There’s no doubt a college education is pricey. Currently, the average cost for a private school is $34,740 per year (including room and board). Over the four years it takes to earn a degree, that adds up to $138,960 – nearly 3 times the average college graduate’s annual salary of $50,390!
So, you have to wonder, how is it mathematically possible for anyone to pay off such hefty loans on an entry-level salary?
Student loan repayment isn’t easy, but it’s definitely possible. With a little strategic planning and a lot of self-discipline, you can slowly but surely tackle your loans. Here are six tips to get you on the right track when it comes to dealing with student debt (and any debt).
1. Do the math. Sit down with a pen and paper, or an app, and add your loans up. Come up with a final number of what you owe right now, and given your interest, what you’ll owe five years from now.
2. Run the numbers. Use our FREE Financial Planner to figure out exactly how much of your salary is left after you’ve paid rent, groceries, travel and any other necessities. Then calculate the bare minimum of what you need to pay off each month (hint: the magic number that will bring your debt down rather than letting it build up).
3. Make a plan. Determine how much you can expect to pay off each year and plan your personal budget accordingly. That way, you’ll know exactly what percentage of each paycheck you’ll need to dedicate to shrinking your debt.
4. Give yourself a reasonable deadline (and keep your budget in mind!). It could be 5, 10 or 15 years down the road, but it’s helpful to commit to an end date. So even if you’re a little strapped for cash one month, you’ll keep your deadline in mind and make it up when you’ve got more money on hand.

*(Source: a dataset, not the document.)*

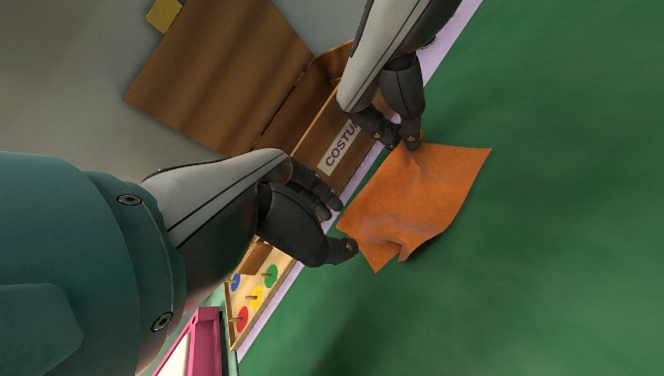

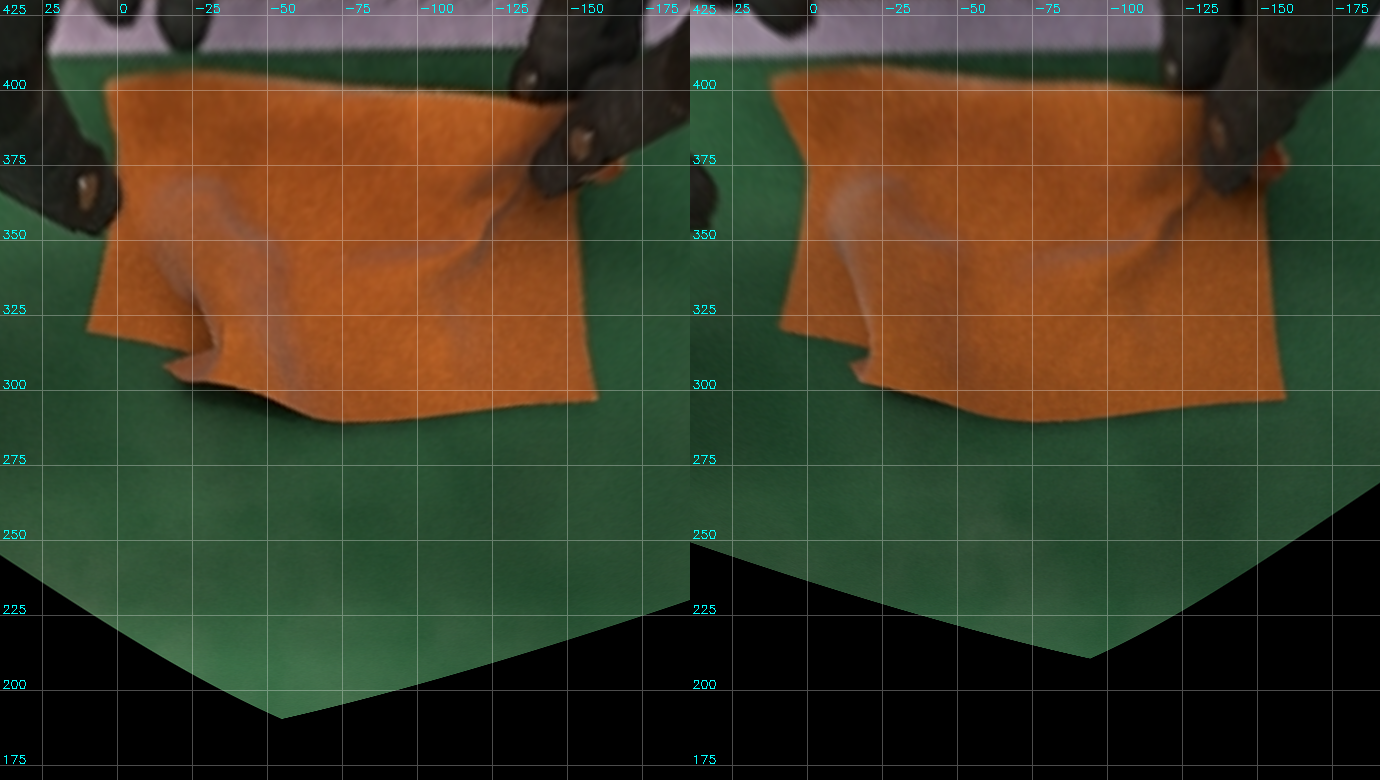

5. Prioritize your spending. It’s always important to know what’s truly necessary, but never more so than when you’re living on a budget. Don’t indulge yourself too often, and make wise choices in your spending.
6. Save some money for later. While you’re likely very anxious to be debt free, it’s important not to put all your savings toward the past but to also prepare for the future. Sure, it can be hard to multi-task by simultaneously working toward student loan repayment and building savings, but a bulky savings account is just what you’ll need to avoid taking out loans in an emergency situation.
Since most college graduates have a multitude of loans, all from different lenders, it’s tricky keeping track of the different terms and interest rates. iHELP Student loan consolidation combines them into one tidy package, with a competitive rate and flexible repayment options.
While paying off debt is never easy, it’s certainly doable. With a little planning, patience and persistence, you’ll find yourself debt-free in a few short years.